Miles Mogulescu has an important article in the Huffington Post today that lays out the many reasons why money in politics is still a huge problem, despite the fact that some of the biggest spenders in the 2012 elections didn’t get the outcome they wanted.

Here are a few key excerpts:

Since the 2012 elections — the most expensive in history at a cost of $6 billion — there has been a growing media narrative that because Sheldon Adelson’s millions and Karl Rove’s super PACs didn’t defeat Barack Obama or create a Republican Senate, money in politics and post-Citizens United super PACs really aren’t such a big deal…

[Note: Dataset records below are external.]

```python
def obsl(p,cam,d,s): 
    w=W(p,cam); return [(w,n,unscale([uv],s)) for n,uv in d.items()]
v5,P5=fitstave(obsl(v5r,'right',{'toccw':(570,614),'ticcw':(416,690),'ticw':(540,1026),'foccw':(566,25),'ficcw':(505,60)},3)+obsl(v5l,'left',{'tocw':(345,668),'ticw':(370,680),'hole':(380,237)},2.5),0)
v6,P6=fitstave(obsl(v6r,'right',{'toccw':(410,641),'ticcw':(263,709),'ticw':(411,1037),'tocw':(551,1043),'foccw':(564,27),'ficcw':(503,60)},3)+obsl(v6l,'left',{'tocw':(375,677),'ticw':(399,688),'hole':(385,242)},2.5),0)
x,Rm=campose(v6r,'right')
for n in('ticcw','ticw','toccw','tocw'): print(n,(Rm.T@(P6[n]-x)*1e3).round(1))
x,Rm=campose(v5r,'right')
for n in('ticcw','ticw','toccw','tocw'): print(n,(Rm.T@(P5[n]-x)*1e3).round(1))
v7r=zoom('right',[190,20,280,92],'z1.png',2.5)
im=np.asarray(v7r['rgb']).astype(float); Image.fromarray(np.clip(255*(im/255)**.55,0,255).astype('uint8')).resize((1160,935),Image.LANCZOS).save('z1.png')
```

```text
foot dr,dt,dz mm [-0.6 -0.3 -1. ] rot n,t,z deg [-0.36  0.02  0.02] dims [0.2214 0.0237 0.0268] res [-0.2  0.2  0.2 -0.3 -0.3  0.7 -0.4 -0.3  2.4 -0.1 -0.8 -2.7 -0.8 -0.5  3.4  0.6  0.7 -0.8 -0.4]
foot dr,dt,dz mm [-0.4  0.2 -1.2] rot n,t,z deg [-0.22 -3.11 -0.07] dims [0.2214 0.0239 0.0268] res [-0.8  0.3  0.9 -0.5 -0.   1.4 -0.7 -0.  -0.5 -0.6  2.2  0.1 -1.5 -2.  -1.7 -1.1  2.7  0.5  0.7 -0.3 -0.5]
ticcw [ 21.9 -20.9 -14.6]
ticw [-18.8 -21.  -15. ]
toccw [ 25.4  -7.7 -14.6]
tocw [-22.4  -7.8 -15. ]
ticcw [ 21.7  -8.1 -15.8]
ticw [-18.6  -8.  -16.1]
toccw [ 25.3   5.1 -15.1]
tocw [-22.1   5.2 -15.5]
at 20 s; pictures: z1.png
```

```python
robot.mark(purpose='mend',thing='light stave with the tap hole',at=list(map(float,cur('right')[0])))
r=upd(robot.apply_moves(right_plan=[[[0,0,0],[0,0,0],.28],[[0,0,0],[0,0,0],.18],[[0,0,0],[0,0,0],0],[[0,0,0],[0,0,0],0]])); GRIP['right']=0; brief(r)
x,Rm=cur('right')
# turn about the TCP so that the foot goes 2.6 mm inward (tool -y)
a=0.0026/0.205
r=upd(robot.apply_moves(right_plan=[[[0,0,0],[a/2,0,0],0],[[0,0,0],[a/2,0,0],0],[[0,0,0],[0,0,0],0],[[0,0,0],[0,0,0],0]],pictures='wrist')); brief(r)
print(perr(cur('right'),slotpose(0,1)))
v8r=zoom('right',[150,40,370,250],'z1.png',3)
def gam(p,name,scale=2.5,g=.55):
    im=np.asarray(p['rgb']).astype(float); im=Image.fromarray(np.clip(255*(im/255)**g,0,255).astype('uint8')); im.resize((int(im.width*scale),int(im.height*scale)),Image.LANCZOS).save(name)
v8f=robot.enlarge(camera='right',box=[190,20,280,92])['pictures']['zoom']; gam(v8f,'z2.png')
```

To which I respond, “Bullsh*t!” The outsized influence of money in politics pre-selects the candidates of both parties, defines and delimits the range of issues and circumscribes what elected officials even attempt to accomplish once in office. Money in politics remains the greatest danger to government of, by, and for the people, and the 2012 elections only made a bad situation worse….

So some media commentators may think that 2012 proved that money in politics doesn’t matter all that much. But the millionaires, billionaires and corporations in the class that invests in politicians, and the consultants who advise them clearly think it matters a whole lot…

One of the things they know is that the extravagant costs of running for election, and the need for members of both parties to raise huge sums of money from the richest Americans, means that neither party will carry out, or even debate, policies which threaten the plutocracy….

Unless the pervasive influence of big money in elections is ended, America will never be able to solve its biggest pressing problems, whether climate change, debt, taxes, financial regulation, education, or health care, energy, or the environment….

In addition to defining the narrow limits of political debate and available solutions to America’s biggest problems, the outsized influence of money in politics continues to have other nefarious effects. Long before election campaigns, the “money primary” defines who can even run for office. If a potential candidate can’t raise large sums early, forget even trying….

The full article, available here, is excellent reading.  Among other points, it covers the impact of big money preventing action on economic justice and climate change, and how it’s led to control of the House of Representatives by a party supported by a minority of voters.

Thanks, Miles, for making these important arguments.